Using machine learning to perform deep statistical analysis on league of legends match data
When I initially started this project, I just wanted to graph the win probability at the start of any game. After refining this idea further, I realized that win probability estimation at any given timestep is far more valuable. It allows for calculating metrics such as WPA which is very powerful in such a high dimensional strategy game like league of legends. I then had the vision of creating a web application that allows users to review their games in a very fast and efficient manner. They should be able to look up their match history, and after selecting a game, be presented with a collection of visuals to help them identify their mistakes and any events that cost them the win the most.

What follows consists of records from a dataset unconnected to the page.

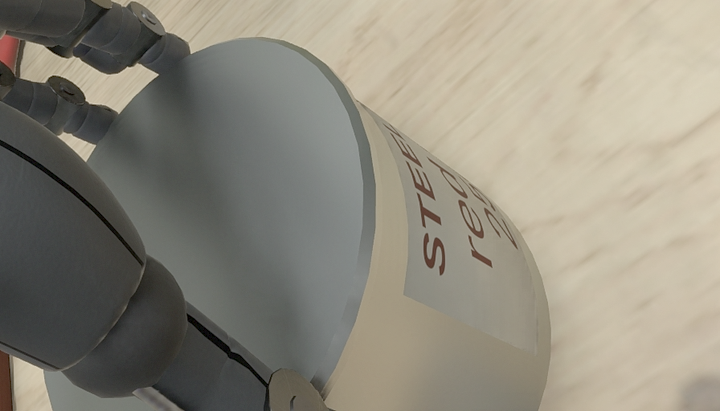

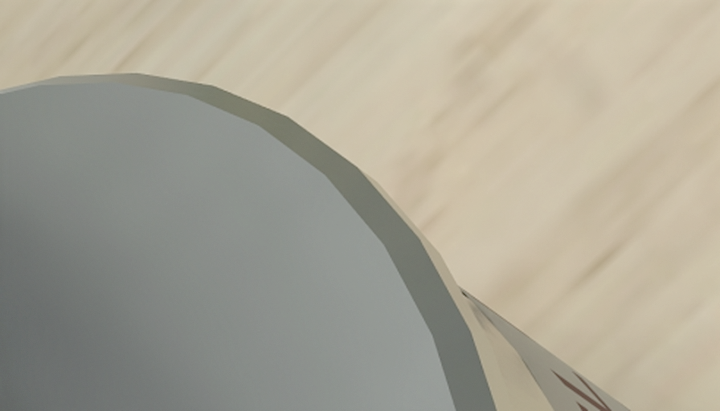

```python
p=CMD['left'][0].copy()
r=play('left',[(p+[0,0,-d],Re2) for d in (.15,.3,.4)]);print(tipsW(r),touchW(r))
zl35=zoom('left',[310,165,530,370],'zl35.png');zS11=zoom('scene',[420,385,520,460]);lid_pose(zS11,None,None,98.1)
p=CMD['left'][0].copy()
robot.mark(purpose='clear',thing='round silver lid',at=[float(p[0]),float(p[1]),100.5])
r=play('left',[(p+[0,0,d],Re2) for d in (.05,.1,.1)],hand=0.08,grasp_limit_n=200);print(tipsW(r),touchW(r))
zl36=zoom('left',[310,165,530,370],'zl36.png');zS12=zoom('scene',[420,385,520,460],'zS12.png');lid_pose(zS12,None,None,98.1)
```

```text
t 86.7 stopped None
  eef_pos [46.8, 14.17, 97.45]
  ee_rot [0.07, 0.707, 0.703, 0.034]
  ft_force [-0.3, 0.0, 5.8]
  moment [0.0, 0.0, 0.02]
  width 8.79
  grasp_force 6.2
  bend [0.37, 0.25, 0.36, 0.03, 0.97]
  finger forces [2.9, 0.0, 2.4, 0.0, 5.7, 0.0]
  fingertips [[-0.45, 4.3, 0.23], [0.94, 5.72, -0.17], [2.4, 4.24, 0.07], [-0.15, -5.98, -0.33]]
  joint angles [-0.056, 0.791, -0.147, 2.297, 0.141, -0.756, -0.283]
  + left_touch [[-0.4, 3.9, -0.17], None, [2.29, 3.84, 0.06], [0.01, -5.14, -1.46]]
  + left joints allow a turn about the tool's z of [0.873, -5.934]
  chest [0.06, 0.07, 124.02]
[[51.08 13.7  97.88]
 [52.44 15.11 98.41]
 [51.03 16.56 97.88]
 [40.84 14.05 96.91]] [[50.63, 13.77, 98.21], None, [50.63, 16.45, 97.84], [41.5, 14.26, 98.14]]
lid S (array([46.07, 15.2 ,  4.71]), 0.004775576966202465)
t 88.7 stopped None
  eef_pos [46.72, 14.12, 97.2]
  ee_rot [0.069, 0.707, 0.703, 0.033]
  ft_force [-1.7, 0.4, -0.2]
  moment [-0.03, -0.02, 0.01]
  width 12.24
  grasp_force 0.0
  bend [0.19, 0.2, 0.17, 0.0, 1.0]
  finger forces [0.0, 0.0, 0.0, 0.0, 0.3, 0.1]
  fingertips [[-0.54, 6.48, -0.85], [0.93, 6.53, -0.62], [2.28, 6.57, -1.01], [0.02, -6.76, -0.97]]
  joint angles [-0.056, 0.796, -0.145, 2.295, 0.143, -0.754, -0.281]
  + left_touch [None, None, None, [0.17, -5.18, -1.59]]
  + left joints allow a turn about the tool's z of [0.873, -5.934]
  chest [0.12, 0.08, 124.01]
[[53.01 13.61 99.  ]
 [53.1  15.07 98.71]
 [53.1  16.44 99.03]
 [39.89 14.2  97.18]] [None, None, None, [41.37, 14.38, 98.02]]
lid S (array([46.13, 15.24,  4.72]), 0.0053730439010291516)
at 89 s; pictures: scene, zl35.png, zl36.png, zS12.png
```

https://thomasythuang.github.io/League-Predictor/
The first step was to develop the win probability estimation model. The first idea that came to my mind was to simply vectorize the current state of the game and pass that through a multi-layer perceptrion. I then looked up the latest machine learning research on the subject. Even after comparing Transformers, LSTMs, and GRUs, the best architecture by a large margin for win probability estimation is MLP.
I used the Riot Games API to download about 540,000 games of league of legends timeline data. Each formatted was formatted in JSON and contained a list of frames which stored an array of events that happened in every minute. This allowed me to parse the events individually and reconstruct the state of the game at any given point during the game. In order to prevent data leaking and overfitting, I selected one random timestamp per game and stored the entire training and validation datasets using the LMDB format for fast data storage and retrieval during training. Due to the small size of the neural network and low latency from the dataset format, training the neural network was quite fast and the loss only required a couple hours to converge. It also displayed no initial signs of overfitting signalling good generalization capabilities which was later confirmed by the low ECE score on the testing set(2.97%).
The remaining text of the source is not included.